Gözaltına alınan Dicle Fırat Gazeteciler Derneği (DFG) Eş Başkanı Serdar Altan, Jınnews Müdürü Sofya Alağaş, Xwebûn Gazetesi Yazı İşleri Müdürü Mehmet Ali Ertaş, Mezopotamya Ajansı (MA) editörü Aziz Oruç, gazeteciler Zeynel Abidin Bulut, Ömer Çelik, Mazlum Doğan Güler, İbrahim Koyuncu, Neşe Toprak, Elif Üngür, Abdurrahman Öncü, Mehmet Şahin, Lezgin Akdeniz, Suat Doğuhan, Ramazan Geciken ve basın çalışanı Remziye Temel, “örgüt üyesi olmak” iddiasıyla 16 Haziran 2022’de tutuklandı. Gazeteci Esmer Tunç, Mehmet Yalçın, Gülşen Koçuk, Kadir Bayram ile Feynaz Koçuk ve bir sokak röportajında yer alan İhsan Ergülen ise adli kontrol tedbiriyle serbest bırakıldı.
Diyarbakır Cumhuriyet Başsavcılığı, 18 gazeteci ve basın çalışanı hakkında, “örgüt üyeliği” iddiasıyla 728 sayfalık iddianame hazırladı. Gazeteci Sofya Alağaş, Gülşen Koçuk, Feynaz Koçuk ve İhsan Ergülen haklarındaki dosyalar ise ayrıldı.
Gazetecilerin yaptığı haber programı, SGK kayıtları, meslektaşlarıyla telefon görüşmeleri, gizli tanık ifadesi, haber arşivleri, okudukları kitaplar, yurtdışına giriş-çıkış kayıtları, sosyal medya paylaşımları, katıldıkları basın açıklamaları, yazdıkları haberler, basına verdikleri röportajlar iddianamede “suç delili” olarak yer aldı.
Diyarbakır 4. Ağır Ceza Mahkemesi’nde, 11 ve 12 Temmuz 2023’de görülen davanın ilk duruşmasında, 15 gazeteci ve basın çalışanı 13 aylık tutukluluğun ardından tahliye edildi. Mahkeme, serbest bırakılan gazeteciler hakkında yurtdışı yasağı kararı verdi.

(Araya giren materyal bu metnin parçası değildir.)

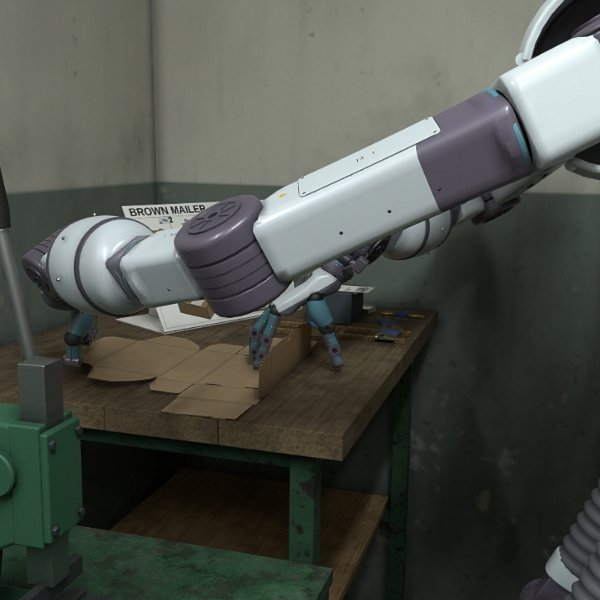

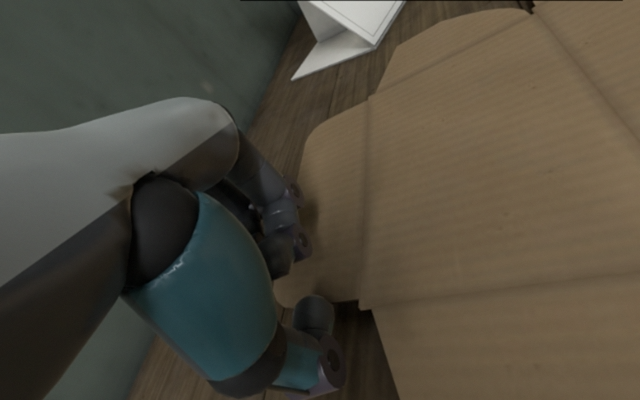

Aynı soruşturma kapsamında Ari Prodüksiyon sahibi Berivan Karatorak ve kameraman Servet Yiğen hakkında, “örgüt üyesi olma” iddiasıyla hazırlanan iddianameler, 18 gazetecinin yargılandığı dava dosyasıyla birleştirildi. Bu kararla birlikte bu dosyada yargılanan gazeteci sayısı 20'ye yükseldi. Birleşen iddianamelerde, Karatorak ve Yiğen, Avrupa’da yayın yapan Medya TV ve STERK TV isimli kanallarda yayınlanan haber programları nedeniyle suçlanıyor.